В этой связи стоит упомянуть о двух книгах, которые вышли в то время, когда я писал «Структуру». Одна из них – книга Поланьи «Личностное знание» [228] , другая – книга Туллина «Предвидение и понимание». Что касается «Личностного знания», я посмотрел на эту книгу и сказал: «Я не должен читать ее». В противном случае мне пришлось бы возвратиться к исходным принципам и начать все снова, а я не хотел это делать. То же самое я решил относительно «Предвидения и понимания», хотя думаю, мог бы посмотреть на нее повнимательнее. Позднее, когда попытался прочитать «Личностное знание», я обнаружил, что книга мне не нравится. Я никогда не доверял статистике: мне кажется, она способна толкнуть на ошибочный путь. Впоследствии я прочитал также книгу Туллина [229] и понял, почему Туллин мог бы обидеться на меня за то, что я воспользовался его идеями, но не думаю, что он обижался. По крайней мере он никогда об этом не говорил. Туллин был одним из тех, с кем я встречался, будучи в Англии, где состоял в Научном обществе. У нас установились хорошие отношения, он даже показывал мне окрестности Оксфорда, но, в общем, близки мы не были. С тех пор как он переехал в Штаты, мы с ним почти не встречались.
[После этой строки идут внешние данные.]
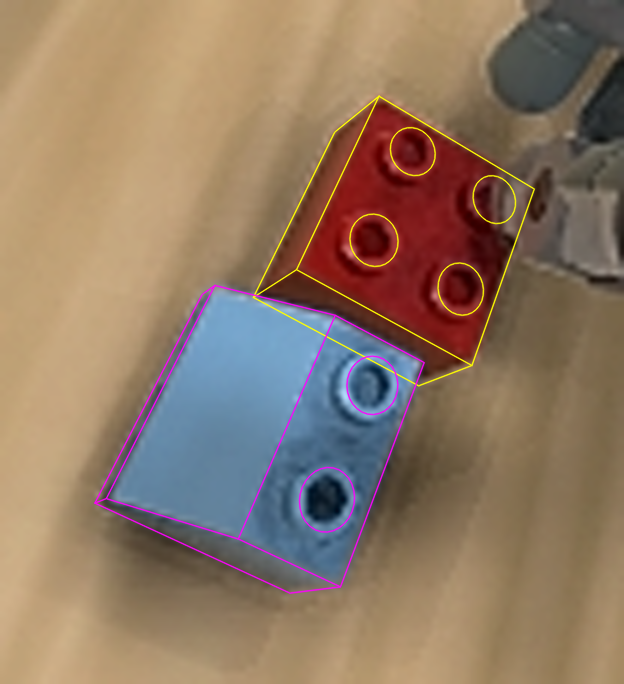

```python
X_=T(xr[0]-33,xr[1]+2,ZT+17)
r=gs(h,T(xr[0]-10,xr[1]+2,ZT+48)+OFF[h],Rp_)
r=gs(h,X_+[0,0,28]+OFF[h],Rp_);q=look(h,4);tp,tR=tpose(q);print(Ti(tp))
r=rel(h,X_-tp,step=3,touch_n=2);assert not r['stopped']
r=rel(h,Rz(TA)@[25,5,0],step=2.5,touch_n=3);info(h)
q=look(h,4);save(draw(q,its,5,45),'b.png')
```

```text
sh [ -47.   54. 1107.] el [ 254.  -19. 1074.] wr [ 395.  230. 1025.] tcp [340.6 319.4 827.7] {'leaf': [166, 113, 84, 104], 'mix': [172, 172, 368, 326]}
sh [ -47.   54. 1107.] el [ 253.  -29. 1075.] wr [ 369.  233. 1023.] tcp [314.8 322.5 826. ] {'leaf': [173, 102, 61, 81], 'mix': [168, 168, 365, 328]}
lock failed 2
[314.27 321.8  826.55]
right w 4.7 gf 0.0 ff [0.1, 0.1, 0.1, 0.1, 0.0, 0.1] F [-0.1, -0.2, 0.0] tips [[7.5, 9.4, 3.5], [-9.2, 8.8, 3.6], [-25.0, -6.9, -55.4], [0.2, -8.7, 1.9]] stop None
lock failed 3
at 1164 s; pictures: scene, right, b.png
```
A. Б а л т а с: А что можно сказать о коллегах в Беркли?
Т. К у н: Могу сказать лишь одно: здесь было много симпатичных людей, но в основном не на философском факультете. Человеком, оказавшим на меня чрезвычайно большое влияние, был Стэнли Кэвел. Беседы с ним многому научили меня, ободряли, по-новому осветили для меня мои проблемы и, в общем, дали мне очень много.
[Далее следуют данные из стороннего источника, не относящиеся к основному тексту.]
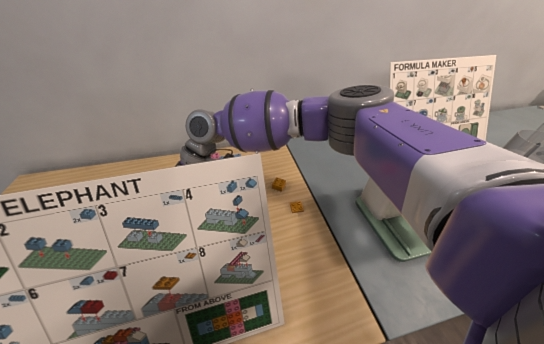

B. К и н д и: Где вы с ним познакомились?
Т. К у н: Он также был членом Научного общества. Я познакомился с ним еще до того, как он и я переехали в Беркли. Научное общество весной устраивало вечеринку, а он только что вернулся из Европы и присутствовал на этой вечеринке. Там мы и познакомились. Однако до переезда в Беркли я его почти не знал. Только здесь между нами установились очень теплые и плодотворные отношения. Мы оба были в Кембридже, но с тех пор я его не видел, о чем весьма сожалею.
В. К и н д и: Был ли там Фейерабенд?
Т. К у н: Да, Фейерабенд был здесь. Он приехал позже меня. Мои воспоминания не столь точны, как хотелось бы. Кажется, я помню разговор с Фейерабендом. Он сидел за своим столом, а я стоял в дверях его кабинета, который показался мне очень тесным. Мне подумалось, что я вполне мог бы соорудить себе такой же. Я начал рассказывать ему о своих идеях и употребил слово несоизмеримость. «Вы тоже пользуетесь этим словом!» – воскликнул он и рассказал мне о некоторых материалах, над которыми работал. «Структура» вышла в том же году, когда появилась его большая статья в «Миннесотских исследованиях». Мы говорили о чем-то, и как оказалось, об одном и том же. Неразбериха в моей голове была больше, чем у него. Я все связывал с языком и с изменением языка ассоциировал изменение ценностей. Конечно, ценности усваиваются вместе с языком, поэтому здесь не было большой ошибки, но затрудняло понимание… Я мало знал о значении, поэтому твердо держался за сдвиг гештальта. Мне казалось, что я говорил в «Структуре» об изменении значений терминов, но когда недавно попытался найти соответствующие отрывки, то удивился тому, как мало я там сказал об этом.